Benedict softened his tone while maintaining his firmness. “I know that,” he assured me. “But...” he gestured around the room with his eyes.... “she doesn’t know it, and he doesn’t know it, and he doesn’t know it, and she doesn’t know it. They don’t see me as someone who might be your friend; they just see me as a lazy homeless person who wants their money.”

I knew he was right, and it broke my heart. I sat there sadly, fingering my coffee mug with a strange sense of shame, watching my friend fight to maintain the dignity that I never had to earn.

After a few moments of silence, Benedict tried to lift the mood. “One day, I’ll have a job. Soon. I promise. And in that day, we’ll sit and have coffee together. Okay?”

***

Any regulars on my blog have heard me talk about Benedict before, how the slow, up-hill battle of getting off the streets has been both heart-wrenching and hopeful in a time when change is a buzz-word that cynics like me may doubt. He has not been homeless for the past three years, but, with the economy the way it is and his 50-year-old body less capable of manual labor than it has been and his police record unjustly tainted with a felony, he is unemployed again for now.

I got a call from him last night.

“Guess what?” he asked enthusiastically. “I just got a nicotine patch!

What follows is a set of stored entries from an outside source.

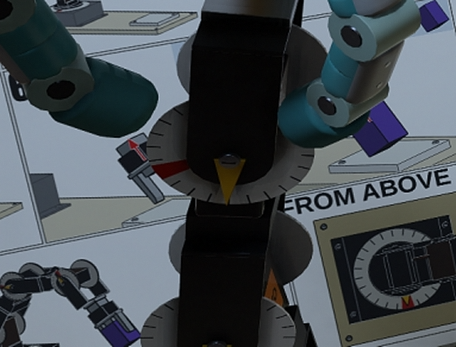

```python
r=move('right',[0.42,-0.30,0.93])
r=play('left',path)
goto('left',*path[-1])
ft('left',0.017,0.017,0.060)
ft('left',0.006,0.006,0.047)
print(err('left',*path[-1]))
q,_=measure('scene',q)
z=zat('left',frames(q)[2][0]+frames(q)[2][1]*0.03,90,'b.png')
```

I’m ready to try to quit smoking.”
“That’s great!” I gushed, my spirit lifting to hear his joy.

“I want to ask you to pray for me,” he urged as his tone got more serious. “This is very important to me. Can you ask your family and friends to pray for me too?”

I was struck as I hung up the phone that he doesn’t ask me to pray for him very often, though I frequently promise it anyway. He hasn’t asked me to pray that he’ll find another job. He hasn’t asked me to pray for the agonizing process of running through the bureaucratic obstacle course necessary even to learn how much he owes the government from old traffic fines and child-support from two different states that are accruing interest in the mean time. I pray for him regularly for these kinds of things, but he doesn’t ask for those prayers.

He asks for prayer for freedom from nicotine. He can only take one hurdle at a time, I suppose; freedom from debt or from unemployment dependency will come in time. But for now, he asks my prayers as he tries to quit smoking. I think it touches his dignity somehow. For a man who has spent years being looked at as crack-addicted street litter, the need for freedom from a mild drug is more immediate than freedom from debt, the same way that the need to sit in my coffee shop as a friend and not a beggar had been more important than the need for food in his belly.

And he asks the prayers of my friends. And so I’m asking you to pray for him. Benedict is not his real name, but I’m sure God will figure it out.